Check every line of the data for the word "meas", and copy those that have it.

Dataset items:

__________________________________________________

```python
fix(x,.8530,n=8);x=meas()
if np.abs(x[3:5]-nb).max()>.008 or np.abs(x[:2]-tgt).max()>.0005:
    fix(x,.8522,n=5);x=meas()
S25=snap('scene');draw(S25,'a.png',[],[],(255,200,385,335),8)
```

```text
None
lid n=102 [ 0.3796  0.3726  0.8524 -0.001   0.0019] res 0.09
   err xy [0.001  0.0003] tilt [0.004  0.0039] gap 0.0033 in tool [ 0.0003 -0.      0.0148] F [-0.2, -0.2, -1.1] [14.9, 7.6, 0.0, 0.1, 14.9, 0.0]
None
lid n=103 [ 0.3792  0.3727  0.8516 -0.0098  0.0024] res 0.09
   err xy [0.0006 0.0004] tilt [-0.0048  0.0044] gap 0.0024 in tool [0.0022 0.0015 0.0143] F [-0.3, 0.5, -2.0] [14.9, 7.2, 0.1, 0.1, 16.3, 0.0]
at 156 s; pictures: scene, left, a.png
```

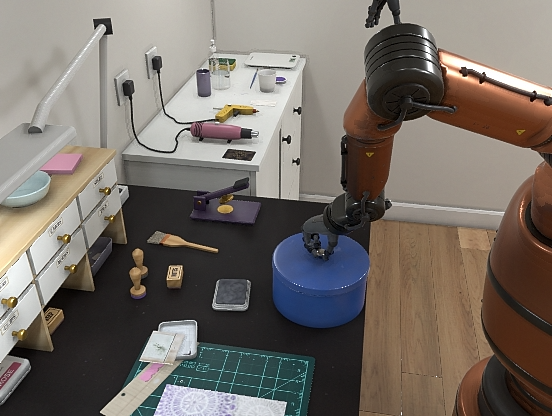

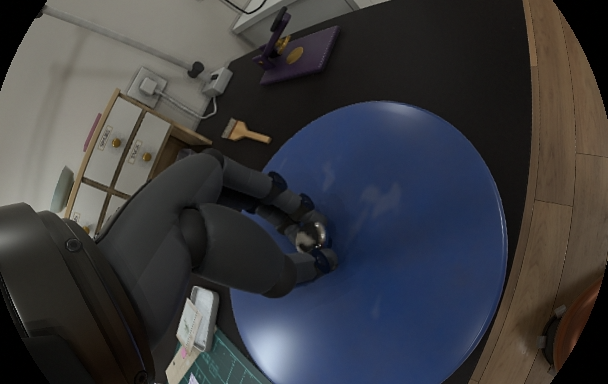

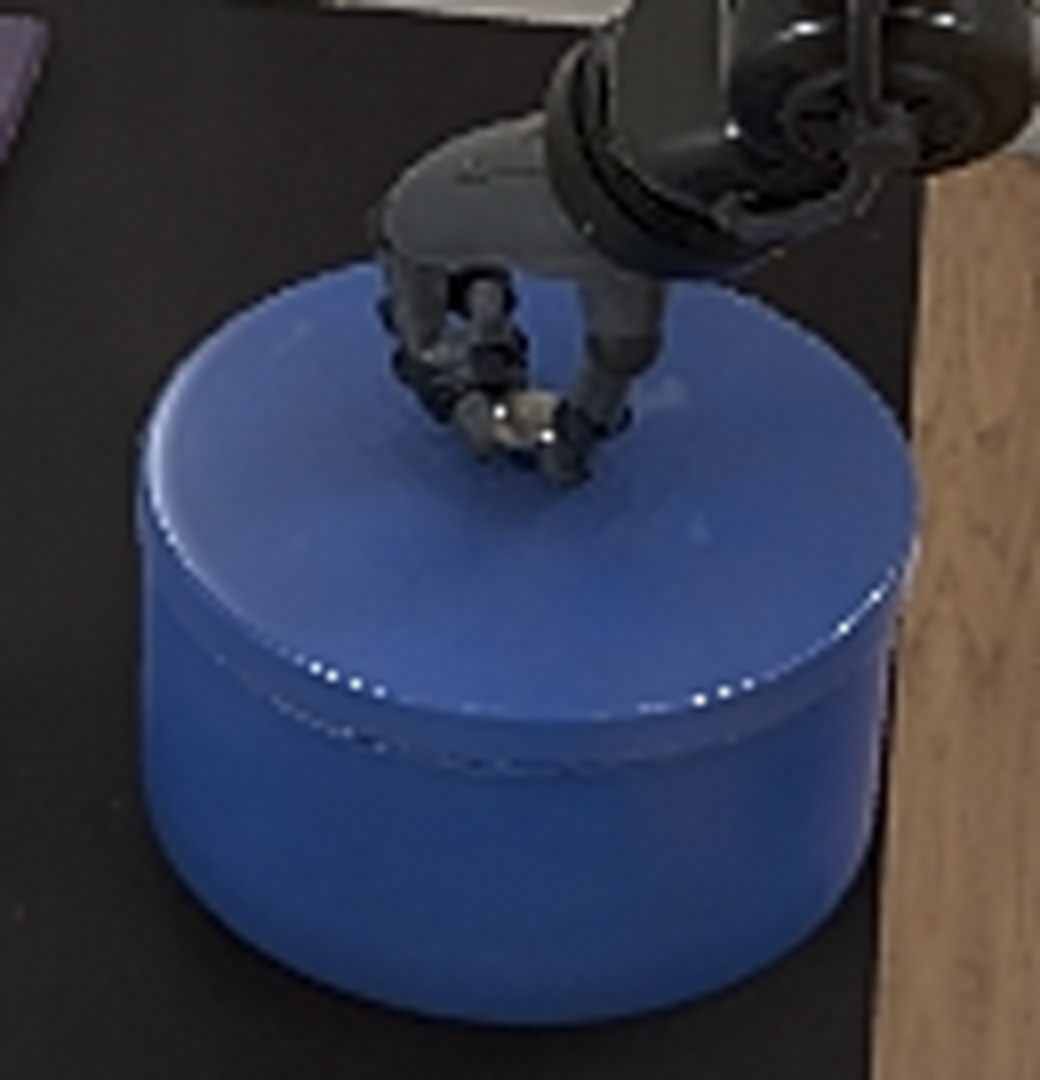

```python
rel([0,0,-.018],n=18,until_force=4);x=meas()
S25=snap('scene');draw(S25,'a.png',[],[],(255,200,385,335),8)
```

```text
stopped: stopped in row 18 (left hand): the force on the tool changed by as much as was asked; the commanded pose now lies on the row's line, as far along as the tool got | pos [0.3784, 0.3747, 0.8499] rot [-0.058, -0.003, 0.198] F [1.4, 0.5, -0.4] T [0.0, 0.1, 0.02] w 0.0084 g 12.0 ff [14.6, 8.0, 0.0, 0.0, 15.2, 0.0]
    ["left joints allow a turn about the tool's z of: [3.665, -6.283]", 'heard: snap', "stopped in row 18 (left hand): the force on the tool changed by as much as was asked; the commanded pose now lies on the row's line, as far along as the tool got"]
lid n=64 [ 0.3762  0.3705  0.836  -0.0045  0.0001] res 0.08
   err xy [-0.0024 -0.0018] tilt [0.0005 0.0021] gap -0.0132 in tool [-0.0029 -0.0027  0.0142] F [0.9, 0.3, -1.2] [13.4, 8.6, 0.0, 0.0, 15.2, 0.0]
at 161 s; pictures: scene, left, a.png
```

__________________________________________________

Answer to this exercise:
fix(x,.8530,n=8);x=meas()
    fix(x,.8522,n=5);x=meas()
rel([0,0,-.018],n=18,until_force=4);x=meas()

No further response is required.